Fitch Ratings has affirmed Bank of Maharashtra’s (BOM) Long-Term Issuer Default Rating (IDR) at ‘BBB-‘ with a Stable Outlook. Concurrently, Fitch upgraded the bank’s Viability Rating (VR) to ‘bb’ from ‘bb-‘, reflecting improvements in risk profile and financial performance. The Government Support Rating (GSR) was affirmed at ‘bbb-‘, maintaining the linkage to India’s sovereign rating.
Fitch Ratings Actions Summary
Fitch Ratings announced on 02 March 2026 that it has taken decisive action on the ratings for the Bank of Maharashtra (BOM). The primary Long-Term Issuer Default Rating (IDR) has been affirmed at ‘BBB-‘ with a Stable Outlook. The Short-Term IDR was affirmed at ‘F3’.
The key change was the upgrade of the bank’s Viability Rating (VR) to ‘bb’, moving up from the previous ‘bb-‘. The Government Support Rating (GSR) remains affirmed at ‘bbb-‘. Furthermore, the Long-Term Issuer Default Rating excluding government support (LT IDR (xgs)) was upgraded to ‘BB(xgs)’ from ‘BB-(xgs)’.
Key Rating Drivers
Government Support-Driven IDR
The Long-Term IDR and GSR are equalized with India’s sovereign rating of ‘BBB-/Stable’. This reflects Fitch’s assessment of a high probability of extraordinary state support, driven by the state’s 73% ownership in BOM and the strong propensity of the government to support the wider banking system.
VR Upgrade Rationale
The upgrade of the Viability Rating to ‘bb’ is attributed to demonstrable improvements in the bank’s risk profile and sustained financial performance. Fitch’s positive outlook on the Operating Environment (OE) further supports this, reflecting expectations of reduced sector risks due to enhanced supervision by the central bank. The OE score of ‘bb+’ is adjusted positively due to the size and structure of the economy and economic performance.
Strengthened Risk Profile and Asset Quality
The risk profile score was revised to ‘bb-‘ from ‘b+’, driven by improved underwriting standards, better loan diversification, and reduced corporate loan risk. Asset quality saw its outlook revised to positive, as the impaired-loan ratio fell to 1.6% in the nine months ended March 2026 (9MFY26), down from 1.7% in FY25. Credit costs also decreased to approximately 1% in 9MFY26.
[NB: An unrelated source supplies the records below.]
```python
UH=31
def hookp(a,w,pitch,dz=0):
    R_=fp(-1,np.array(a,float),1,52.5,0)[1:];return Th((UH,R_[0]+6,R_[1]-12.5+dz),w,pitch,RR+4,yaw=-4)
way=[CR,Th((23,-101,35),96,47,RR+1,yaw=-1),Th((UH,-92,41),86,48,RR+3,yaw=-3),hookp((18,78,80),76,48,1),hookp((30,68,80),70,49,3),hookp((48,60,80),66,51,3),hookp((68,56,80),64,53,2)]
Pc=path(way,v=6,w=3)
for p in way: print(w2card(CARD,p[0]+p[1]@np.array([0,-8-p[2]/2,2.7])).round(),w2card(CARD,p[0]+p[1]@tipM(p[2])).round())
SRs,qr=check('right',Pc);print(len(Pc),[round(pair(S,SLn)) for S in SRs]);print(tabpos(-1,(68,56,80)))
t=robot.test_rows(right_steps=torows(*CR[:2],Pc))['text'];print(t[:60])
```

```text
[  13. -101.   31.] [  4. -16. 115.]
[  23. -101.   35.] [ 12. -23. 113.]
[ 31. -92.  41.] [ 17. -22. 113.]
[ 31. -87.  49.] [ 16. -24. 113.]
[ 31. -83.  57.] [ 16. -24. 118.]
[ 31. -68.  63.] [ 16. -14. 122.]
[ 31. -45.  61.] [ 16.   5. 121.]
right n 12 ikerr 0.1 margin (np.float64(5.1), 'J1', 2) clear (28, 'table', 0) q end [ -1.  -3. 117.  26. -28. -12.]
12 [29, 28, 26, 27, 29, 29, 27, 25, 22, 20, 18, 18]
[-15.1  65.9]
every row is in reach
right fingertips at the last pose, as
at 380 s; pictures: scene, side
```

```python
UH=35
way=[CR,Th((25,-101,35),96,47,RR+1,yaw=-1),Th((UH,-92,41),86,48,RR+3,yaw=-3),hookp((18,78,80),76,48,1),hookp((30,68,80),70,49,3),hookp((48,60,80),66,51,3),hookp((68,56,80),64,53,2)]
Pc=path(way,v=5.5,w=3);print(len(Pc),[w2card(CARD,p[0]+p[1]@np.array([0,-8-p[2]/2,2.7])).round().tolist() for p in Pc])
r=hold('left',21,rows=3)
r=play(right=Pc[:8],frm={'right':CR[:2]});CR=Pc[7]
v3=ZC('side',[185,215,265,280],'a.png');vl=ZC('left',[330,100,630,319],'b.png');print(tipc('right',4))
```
Profitability and Capital Buffers
Earnings and profitability score was revised to ‘bb’, supported by an operating profit/risk-weighted asset (OP/RWA) ratio that rose to 3.7% in 9MFY26 (up from 3.4% in FY25). Capitalization remains strong, with the Common Equity Tier 1 (CET1) ratio expected to be sustained around 14.5% in the near-to-medium term.
Franchise Strength
BOM’s franchise, built on approximately 2,700 branches, is heavily concentrated in the state of Maharashtra, where per-capita income is significantly higher than the national average. Granular loans, including retail, farm, and SME segments, constituted 62% of total loans at the end of 2025.
Rating Sensitivities
Potential for Downgrade
The Long-Term IDR and GSR could face downgrade pressure if support from the sovereign weakens, or if India’s sovereign rating is negatively reviewed. The VR could be downgraded if BOM’s risk profile materially deteriorates, constraining its financial buffers.
Potential for Upgrade
A positive rating action on the Long-Term IDR would likely correspond to a positive sovereign rating action. A VR upgrade is possible if Fitch revises the bank’s OE score upwards to ‘bbb-‘, provided the bank maintains its current strong financial performance and risk metrics.